Disclaimer - Watership Down (c) Richard Adams
Warnings - spoilers up to ch25. The Raid
NoteOriginally written Dec 2010. Apathy towards others seems like something this sort of life might cause, so Clover, Boxwood and Haystack don't do a lot here. Comments much appreciated.


"Where is Hazel-rah?" - Laurel. Watership Down, ch25. The Raid

Run


It had been a good dream. In the dream he had been running across a large field of grass, the scent of dew heavy in the cool air of morning, the wind flattening his ears against his back as his claws left small gouges where they landed in the soft soil.

In the first moments of waking Laurel tries to hold on to the vision of the dream, but he blinks once and it is gone. The sun and sky are gone, and in their place there is only the hutch of iron bars that sits on a low shelf in a dark barn; the air is thick with dust visible in a shaft of light that shines in through a crack in the door. His eyes, that had been opened wide in wonder, return to a half-closed state with which he wearily regards the world. There is a soft rustle of old hay and newspapers as another rabbit shifts restlessly in another corner of the hutch.

He retreats back into the dark, and settles once again into a crouch. Once his senses had been sharp, but it has been a long, long time since then. Now the scent of cat is as common as the scent of dust in the air, and the fear has worn down into acquiescence.


The floor of the cage is hard and does not yield even an inch to his claws, but he scratches anyway. The frenetic motion brings some measure of relief to this anxiety he cannot place.

It has been many days now that he has not seen the wire pen in the grass, and he misses running, even if it is only round and round the small area it encloses. The food in the dish is becoming stale; he nibbles half-heartedly at the nearest bit of greenstuff, and thinks that he has not seen the child from the farm for some time, too. There is a persistent ache in his hind legs that will not go away, and he thinks that it might have something to do with these dreams that he has been having.

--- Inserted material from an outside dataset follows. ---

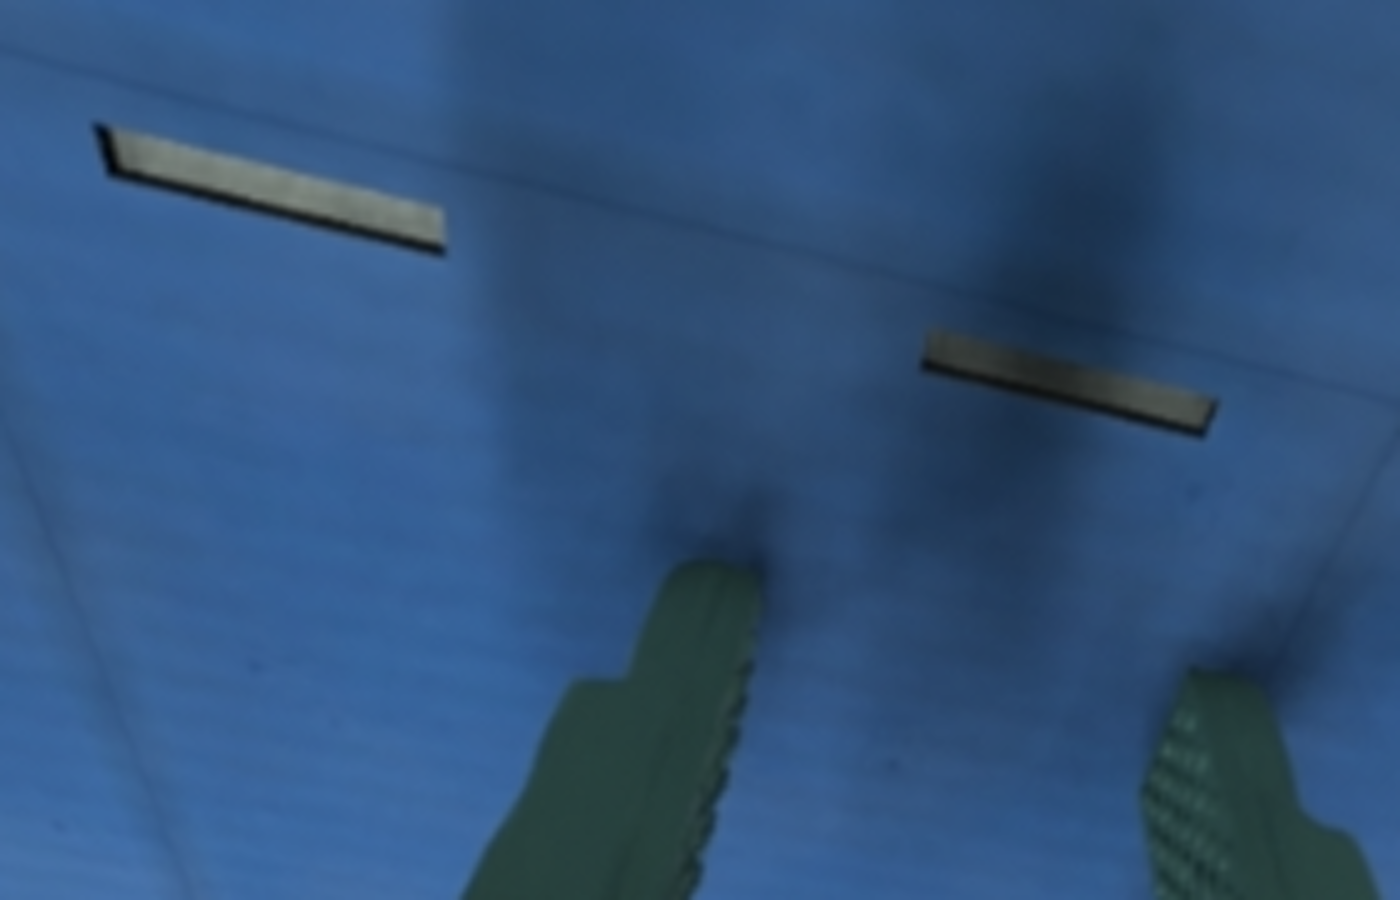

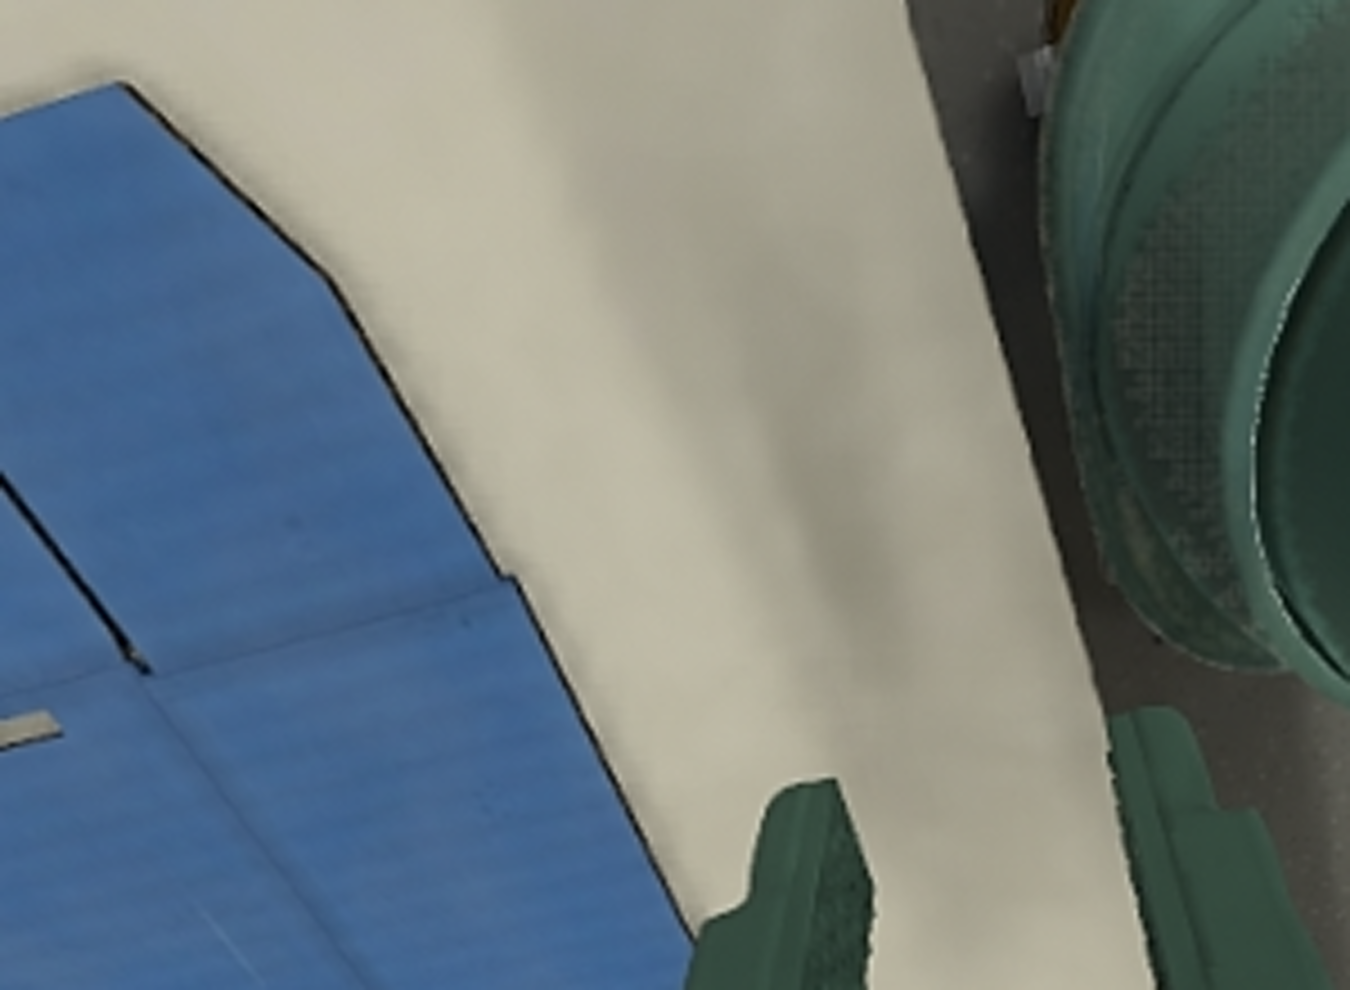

When they finally come for him, he runs and runs and runs, turning sharply right whenever the wire walls loom ahead, until his limbs are heavy with vertigo and he is lying on his side and and the world is spinning above him. He is returned to the hutch in a daze, and it is some time before he regains consciousness enough to flinch away from the probing fingers of the child who seems more curious than concerned.

He never does it again. The pads of his paws grow thin from bearing his weight, exposing skin and raw flesh such that it pains him even to walk; the instinct to scratch and move and twitch fades gradually into a dull unease. His eyes and ears grow heavy with lethargy that settles deep in his belly, until he regards the world only with a weary somnolence that falls a little further each day. When the child next comes to take him to the pen, he pads only once round at a slow pace, then sits quietly looking out though the mesh at the endless sky.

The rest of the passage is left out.